ALFA Y OMEGA
ARMANDO JUAREZ BECERRA
Tamaulipas está a once días de un nuevo inicio en su marcha hacia el futuro, luego de lo que muchos califican como retraso, o más bien como un retroceso en estos últimos seis años de gobierno y conforme llega la fecha fatal del cambio de estafeta, los comentarios suben de tono en contra de los que se van y se preguntan ya sin miedos ni tapujos; “Y qué, ¿se van a ir libres?.
Y es que los que llegan están descubriendo en la supuesta entrega-recepción que ordena la ley, una serie de anomalías muy graves que hacen creer en un soberano desorden administrativo en la mayoría de las dependencias del gobierno que expira el día último del presente mes.

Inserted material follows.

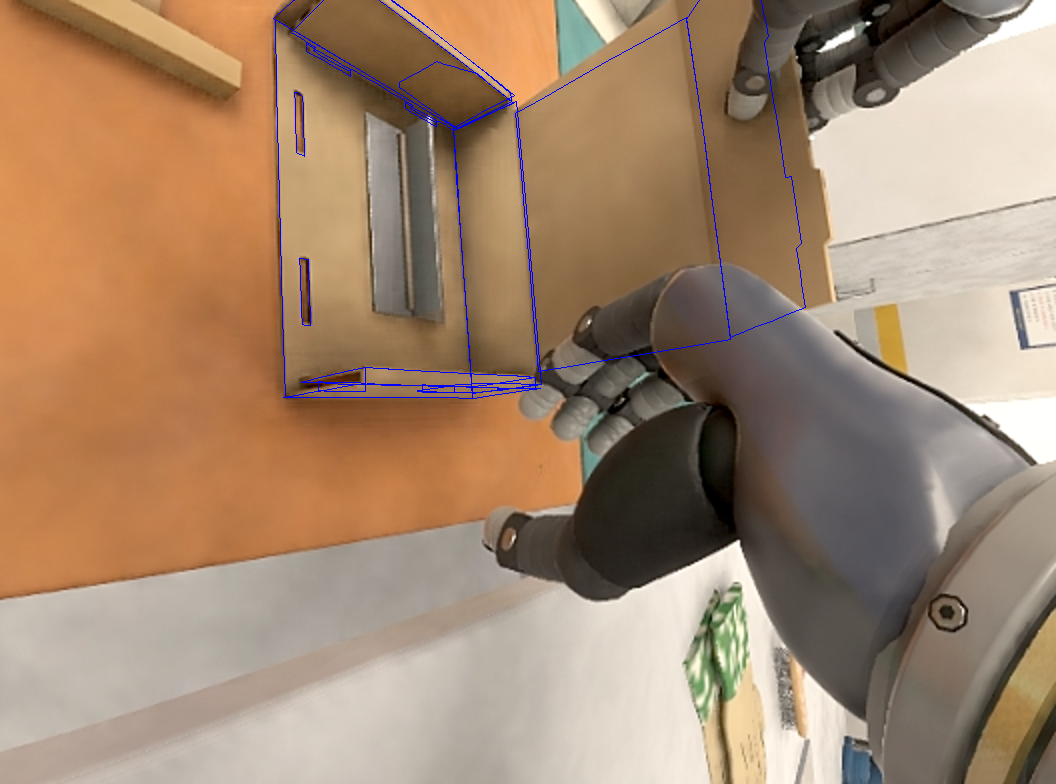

En los altos círculos políticos, tanto de Tamaulipas, como de la Capital de la República, existen muchas dudas sobre la suerte que les espera a los más altos funcionarios del gobierno saliente, y mientras unos aseguran que irán a la cárcel, otros afirman que ya todo está arreglado desde “endenantes” y desde “muy arriba”.
Y por otro lado, existen ligeras sospechas de que el nuevo Gobernador no viene con los guantes puestos, que no es de los que buscan venganza o actitudes revanchistas, es decir, el hombre que fue electo por más de 700 mil votos, viene a trabajar por Tamaulipas, no a entablar peleas callejeras con pandilleros políticos de baja calidad moral.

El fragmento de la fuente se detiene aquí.